Marshall´s memory and presence are as vivid and real now - 5 years after his passing - as ever. He impacted every soul he encountered and a few of us had the privilege to know and walk with him for a lifetime. Listen closely and you can still hear that booming voice and see him laugh. There was only one Mo and he can never be duplicated - what a blessing to call him friend and brother. I love Marshall Nelson Smith. See you soon, brother.

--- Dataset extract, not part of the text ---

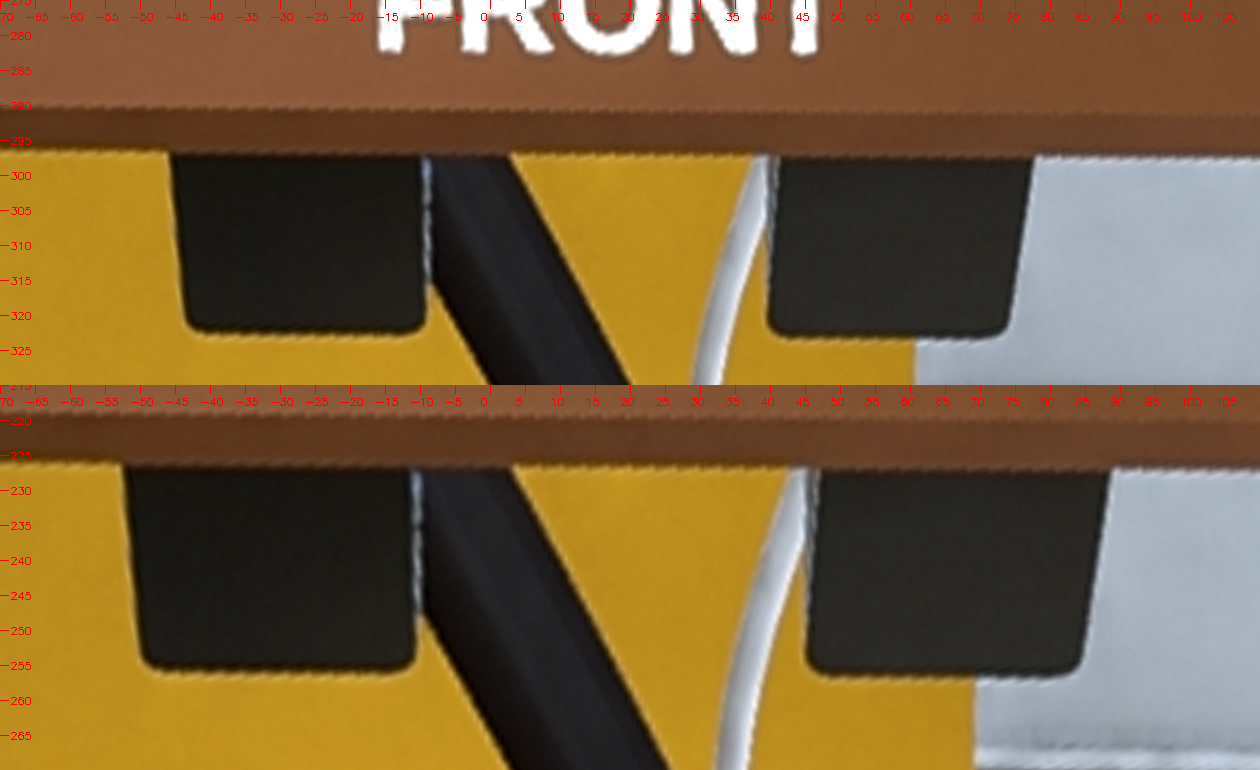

No was truly a one of a kind man that knew no boundaries of love and laughter. He was taken too early from this life but the angels have to be rejoicing. As my brother he was so unique and I still miss him terribly. My heart hurts every time I think of Mo and want the best for the family he left behind. Hope that anyone who reads this after 3 plus years remembers him the same way I do with love and affection. Miss my brother a lot he was such a good man and a heart as big as Texas

It has been a tumultuous 2 years with Marshall passing away. I never thought I would still hurt like I do missing him and knowing the struggles he had to overcome for 40 years. He overcame by being such a cut up everyone loved him but deep inside he always struggled with the issues the Lord gave him physically to handle. I thought it would be OK when he passed because he did not hurt any longer but he and I get so close there at the end that is seemed to rekindle the brother connnection that...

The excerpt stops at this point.